Further, I do know what it feels like to have the exotic-to-the-English-language-media country you live in so inaccurately reported about in the English language media. I wrote about this after the 03-11 2011 earthquake, tsunami, and nuclear disaster in Japan, and in my focus on stemming the tide of untruth it’s possible I didn’t emphasize much the horrors that truly were happening. It may be because I didn’t want to know about them. The process of learning to look at the world as it is without fear and without resorting to pleasant lies is ongoing.

Finally, I just want to mention that “manipulative” is an accusation that could be leveled against just about anything, and is a ready tool in the arsenal of all sort of people for blocking out all sorts of information. This is why real critical thinking requires us to go beyond this accusation, and to look at the substance of claims, not just the way they are made.

Food Allergies On The Playground

The criticism: Mothers can’t expect the whole world to cater to every need of their child. It’s just a sad fact that some people are disabled. The rest of us still need to live our lives, and we’ve all got our own problems.

A possible response: This one was immediately visceral for me, and required more of a conscious effort not to block it out. I don’t have kids, may never have kids, but I do quite like kids. What I don’t like is parents who think having kids gives them a moral free pass to do or think anything they want for the sake of their kids. For many parents, children are just another accessory to their own narcissism and attachment to the powers of victimhood. And this was, predictably, the timbre of most of the comments on this post. However, it need not be interpreted that the writer is demanding that everyone stop bringing food to the playground or else they are a bad person. So many people read things like this and the only information they get from it is “someone thinks they are better me, thinks I have been insensitive and stupid, and is trying to piously tell me what to do”. A million articles on a million different topics, and the only information they keep gathering is this same thing over and over. (I liked this so much I copied it from here and migrated it to the primary post. I plagiarized myself.)

She’s just letting you know what it’s like for her. Let that information in. Maybe you don’t want to act on it, maybe you do. But just let it in.

Sugar Causes Cancer

The criticism: Everything has been thought to cause cancer at one time or another. If I listened to every report I’d have to stop eating altogether. Besides, how much evidence is there for this?

A possible response: This is a scientific claim, and thus is subject to scientific scrutiny. Either it’s true or it’s not. However, most of the people who choose ignore it will do so not because they have access to scientific evidence refuting it, but because they think there could be scientific evidence refuting it. And to be sure, sometimes extra vigilance is warranted with scientific claims, such as the vaccines fiasco, where people claimed and continue to claim that vaccination causes autism, in the face of galaxies of evidence refuting that claim.
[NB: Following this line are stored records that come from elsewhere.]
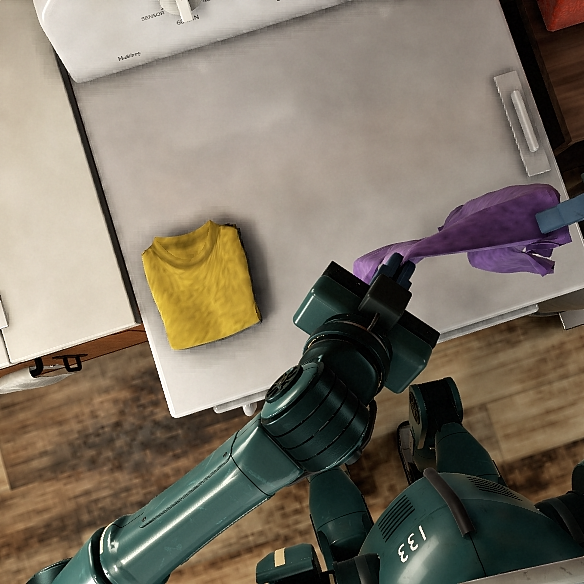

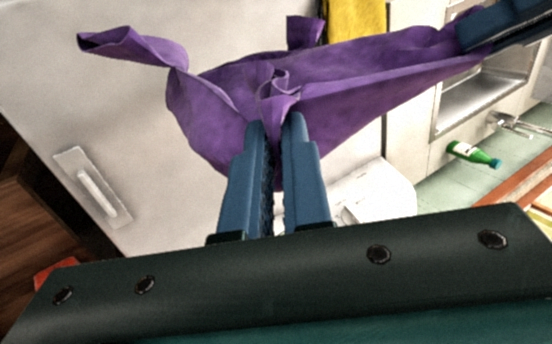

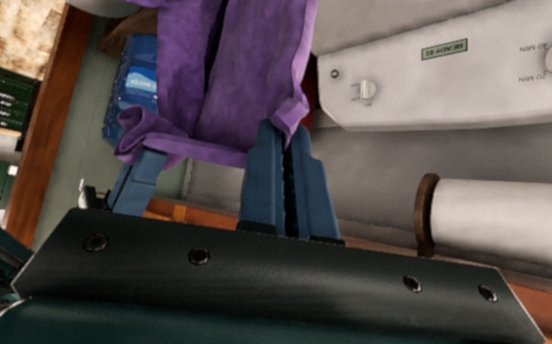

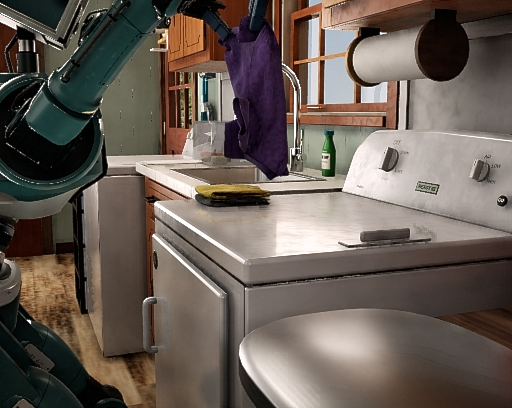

I have no idea if sugar causes cancer. But I eat a lot of sugar, and it’s gotten me thinking about it, and I’ve started eating a little less now.

The Singer Solution To World Poverty

And now a bonus item, to do on you own, for extra credit. Now that you’re practiced at letting things in and embracing cognitive dissonance, see you if you can get through Peter Singer’s solution to world poverty, likely one of the most morally demanding things you will ever encounter. Try to let it in, without finding reasons to give yourself permission not to. At the end, Singer has his own take on what I’ve called embracing cognitive dissonance, which shows (not surprisingly) that the idea isn’t original to me, though I can’t recall having gotten it from anywhere.